Una persona bulimica è una persona che desidera. Desidera l’alimento per nutrire non il corpo ma per compensare una mancanza. Mancanza d’amore, di considerazione, di autostima. L’atto del vomitare rappresenta la liberazione dall’esaudimento del desiderio, necessario per poter ripetere l’atto compulsivo. Un profondo senso di colpa accompagna la persona bulimica che non riesce a controllare l’atto alimentare. La colpa è figlia della ricerca di perfezione, simbolicamente rappresentata dal corpo anoressico. La bulimica è un’anoressica mancata ed in quanto tale soggiace alle ferree leggi del rigore. Il cedimento al piacere dell’ingurgitare rivela appunto il naufragio del meccanismo di controllo, rigido ed ossessivo, ricercato da queste persone e quindi la precipitazione nel cataclisma dell’imperfezione, dello schifo, della disistima totale. Il tentativo di controllo alimentare, del corpo, rivela il tentativo di costruirsi un’identità, un bisogno di autoaffermazione.

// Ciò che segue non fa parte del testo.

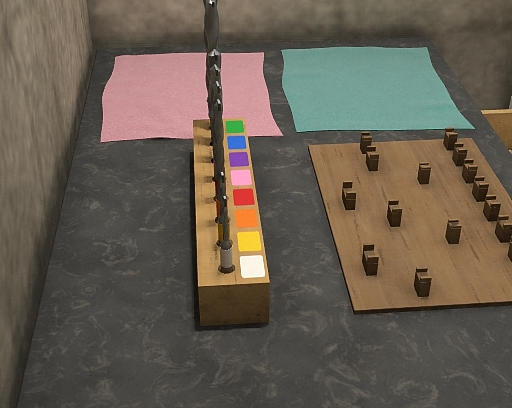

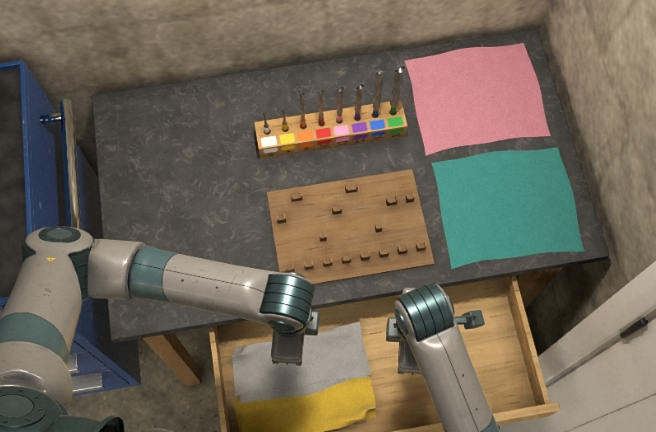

Nella storia personale della persona bulimica troviamo spesso esperienze traumatiche nell’infanzia, fisiche e/o psicologiche. Stili di attaccamento insicuri, frequenti nelle persone affette da disturbi alimentari, denotano un quadro biografico e familiare nel quale il bambino stenta a discriminare i propri bisogni fisiologici, come appunto la fame, dagli stati emotivi. Effettivamente le persone affette da disturbi alimentari sono fondamentalmente alessitimiche: hanno difficoltà di insight e nel riconoscere le proprie emozioni. Apparentemente rimandano freddezza, scarsa empatia. Per questo il trattamento nel counseling è difficile e complesso. Un fallimento terapeutico ripropone il circolo bulimico mostrando l’imperfezione, il senso di colpa. E’ necessario far vomitare, non il cibo, ma le emozioni, i desideri, il bisogno d’amore, la necessità dello sguardo dell’altro che non sia giudicante. E’ necessario liberare la femminilità spesso domata perché esporrebbe all’altrui giudizio. L’utilizzo di farmaci antidepressivi, frequente nella bulimia, è spesso una contraddizione di metodo. Il miglioramento dell’umore, peraltro momentaneo, fa emergere ancor di più la propria inefficacia demandata ad una molecola.
Il counseling con una persona bulimica diventa una sorta di battaglia, nel quale si susseguono avanzamenti e disfatte. Ostinazione, rigidità, negatività, espresse dal bulimico, spingono spesso il counselor all’irritazione, alla colpevolizzazione del paziente e a determinarne l’inguaribilità. La consapevolezza del possibile emergere di tale meccanismo, che trasferisce sul paziente l’incapacità del counselor a gestire adeguatamente la relazione, è condizione prioritaria per poter essere di vero aiuto.